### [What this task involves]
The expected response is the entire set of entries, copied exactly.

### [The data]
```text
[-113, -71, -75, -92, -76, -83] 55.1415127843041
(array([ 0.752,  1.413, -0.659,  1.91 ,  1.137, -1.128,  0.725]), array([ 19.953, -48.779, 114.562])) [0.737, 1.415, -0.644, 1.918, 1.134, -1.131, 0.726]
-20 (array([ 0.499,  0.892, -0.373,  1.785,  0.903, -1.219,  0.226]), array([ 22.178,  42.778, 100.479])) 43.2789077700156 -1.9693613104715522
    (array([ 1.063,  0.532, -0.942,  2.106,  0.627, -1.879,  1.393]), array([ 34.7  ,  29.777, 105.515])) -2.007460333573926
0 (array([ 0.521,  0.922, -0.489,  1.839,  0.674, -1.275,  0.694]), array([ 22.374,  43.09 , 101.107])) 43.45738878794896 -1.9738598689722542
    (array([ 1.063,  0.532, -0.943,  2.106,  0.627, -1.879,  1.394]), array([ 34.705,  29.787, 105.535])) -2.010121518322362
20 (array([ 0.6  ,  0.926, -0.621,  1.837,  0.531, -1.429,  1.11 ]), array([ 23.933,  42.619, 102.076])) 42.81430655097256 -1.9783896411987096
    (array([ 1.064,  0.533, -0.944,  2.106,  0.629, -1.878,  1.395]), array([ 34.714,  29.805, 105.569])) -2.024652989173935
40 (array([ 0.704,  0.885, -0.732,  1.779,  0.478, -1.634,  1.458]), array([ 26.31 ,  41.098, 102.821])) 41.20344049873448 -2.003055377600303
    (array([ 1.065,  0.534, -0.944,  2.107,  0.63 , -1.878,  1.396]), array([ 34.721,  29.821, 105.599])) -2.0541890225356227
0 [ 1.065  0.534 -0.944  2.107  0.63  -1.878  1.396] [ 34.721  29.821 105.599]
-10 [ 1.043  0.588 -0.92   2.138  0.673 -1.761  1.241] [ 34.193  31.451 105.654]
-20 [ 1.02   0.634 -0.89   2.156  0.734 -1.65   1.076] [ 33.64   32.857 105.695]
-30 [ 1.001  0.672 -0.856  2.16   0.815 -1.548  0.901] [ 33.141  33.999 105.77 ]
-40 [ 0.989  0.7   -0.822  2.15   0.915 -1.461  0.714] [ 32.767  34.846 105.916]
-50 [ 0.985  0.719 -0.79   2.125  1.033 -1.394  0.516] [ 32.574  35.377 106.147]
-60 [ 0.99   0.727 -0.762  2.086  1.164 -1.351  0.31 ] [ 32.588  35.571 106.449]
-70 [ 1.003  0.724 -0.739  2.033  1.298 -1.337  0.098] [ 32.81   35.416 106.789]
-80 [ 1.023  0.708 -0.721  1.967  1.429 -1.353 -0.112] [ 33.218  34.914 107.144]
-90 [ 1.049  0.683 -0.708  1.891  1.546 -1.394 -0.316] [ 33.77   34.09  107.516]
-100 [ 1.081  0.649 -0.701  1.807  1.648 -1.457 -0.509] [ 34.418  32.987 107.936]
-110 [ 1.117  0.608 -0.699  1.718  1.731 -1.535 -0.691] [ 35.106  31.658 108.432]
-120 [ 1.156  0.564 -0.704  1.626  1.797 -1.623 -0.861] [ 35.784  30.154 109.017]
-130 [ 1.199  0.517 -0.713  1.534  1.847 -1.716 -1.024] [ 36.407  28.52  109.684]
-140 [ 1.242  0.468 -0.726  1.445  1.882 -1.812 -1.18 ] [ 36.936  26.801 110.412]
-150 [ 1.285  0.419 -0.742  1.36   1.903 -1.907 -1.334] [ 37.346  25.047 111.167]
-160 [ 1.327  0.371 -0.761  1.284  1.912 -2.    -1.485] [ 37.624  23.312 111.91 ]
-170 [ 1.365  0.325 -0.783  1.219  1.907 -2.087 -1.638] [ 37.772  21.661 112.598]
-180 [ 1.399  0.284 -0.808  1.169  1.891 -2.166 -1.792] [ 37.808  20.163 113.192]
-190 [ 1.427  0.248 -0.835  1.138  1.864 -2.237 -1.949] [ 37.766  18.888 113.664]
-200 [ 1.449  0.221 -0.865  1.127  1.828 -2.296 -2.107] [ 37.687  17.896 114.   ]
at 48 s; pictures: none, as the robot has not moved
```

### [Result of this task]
```text
[-113, -71, -75, -92, -76, -83] 55.1415127843041
(array([ 0.752,  1.413, -0.659,  1.91 ,  1.137, -1.128,  0.725]), array([ 19.953, -48.779, 114.562])) [0.737, 1.415, -0.644, 1.918, 1.134, -1.131, 0.726]
-20 (array([ 0.499,  0.892, -0.373,  1.785,  0.903, -1.219,  0.226]), array([ 22.178,  42.778, 100.479])) 43.2789077700156 -1.9693613104715522
    (array([ 1.063,  0.532, -0.942,  2.106,  0.627, -1.879,  1.393]), array([ 34.7  ,  29.777, 105.515])) -2.007460333573926
0 (array([ 0.521,  0.922, -0.489,  1.839,  0.674, -1.275,  0.694]), array([ 22.374,  43.09 , 101.107])) 43.45738878794896 -1.9738598689722542
    (array([ 1.063,  0.532, -0.943,  2.106,  0.627, -1.879,  1.394]), array([ 34.705,  29.787, 105.535])) -2.010121518322362
20 (array([ 0.6  ,  0.926, -0.621,  1.837,  0.531, -1.429,  1.11 ]), array([ 23.933,  42.619, 102.076])) 42.81430655097256 -1.9783896411987096
    (array([ 1.064,  0.533, -0.944,  2.106,  0.629, -1.878,  1.395]), array([ 34.714,  29.805, 105.569])) -2.024652989173935
40 (array([ 0.704,  0.885, -0.732,  1.779,  0.478, -1.634,  1.458]), array([ 26.31 ,  41.098, 102.821])) 41.20344049873448 -2.003055377600303
    (array([ 1.065,  0.534, -0.944,  2.107,  0.63 , -1.878,  1.396]), array([ 34.721,  29.821, 105.599])) -2.0541890225356227
0 [ 1.065  0.534 -0.944  2.107  0.63  -1.878  1.396] [ 34.721  29.821 105.599]
-10 [ 1.043  0.588 -0.92   2.138  0.673 -1.761  1.241] [ 34.193  31.451 105.654]
-20 [ 1.02   0.634 -0.89   2.156  0.734 -1.65   1.076] [ 33.64   32.857 105.695]
-30 [ 1.001  0.672 -0.856  2.16   0.815 -1.548  0.901] [ 33.141  33.999 105.77 ]
-40 [ 0.989  0.7   -0.822  2.15   0.915 -1.461  0.714] [ 32.767  34.846 105.916]
-50 [ 0.985  0.719 -0.79   2.125  1.033 -1.394  0.516] [ 32.574  35.377 106.147]
-60 [ 0.99   0.727 -0.762  2.086  1.164 -1.351  0.31 ] [ 32.588  35.571 106.449]
-70 [ 1.003  0.724 -0.739  2.033  1.298 -1.337  0.098] [ 32.81   35.416 106.789]
-80 [ 1.023  0.708 -0.721  1.967  1.429 -1.353 -0.112] [ 33.218  34.914 107.144]
-90 [ 1.049  0.683 -0.708  1.891  1.546 -1.394 -0.316] [ 33.77   34.09  107.516]
-100 [ 1.081  0.649 -0.701  1.807  1.648 -1.457 -0.509] [ 34.418  32.987 107.936]
-110 [ 1.117  0.608 -0.699  1.718  1.731 -1.535 -0.691] [ 35.106  31.658 108.432]
-120 [ 1.156  0.564 -0.704  1.626  1.797 -1.623 -0.861] [ 35.784  30.154 109.017]
-130 [ 1.199  0.517 -0.713  1.534  1.847 -1.716 -1.024] [ 36.407  28.52  109.684]
-140 [ 1.242  0.468 -0.726  1.445  1.882 -1.812 -1.18 ] [ 36.936  26.801 110.412]
-150 [ 1.285  0.419 -0.742  1.36   1.903 -1.907 -1.334] [ 37.346  25.047 111.167]
-160 [ 1.327  0.371 -0.761  1.284  1.912 -2.    -1.485] [ 37.624  23.312 111.91 ]
-170 [ 1.365  0.325 -0.783  1.219  1.907 -2.087 -1.638] [ 37.772  21.661 112.598]
-180 [ 1.399  0.284 -0.808  1.169  1.891 -2.166 -1.792] [ 37.808  20.163 113.192]
-190 [ 1.427  0.248 -0.835  1.138  1.864 -2.237 -1.949] [ 37.766  18.888 113.664]
-200 [ 1.449  0.221 -0.865  1.127  1.828 -2.296 -2.107] [ 37.687  17.896 114.   ]
at 48 s; pictures: none, as the robot has not moved
```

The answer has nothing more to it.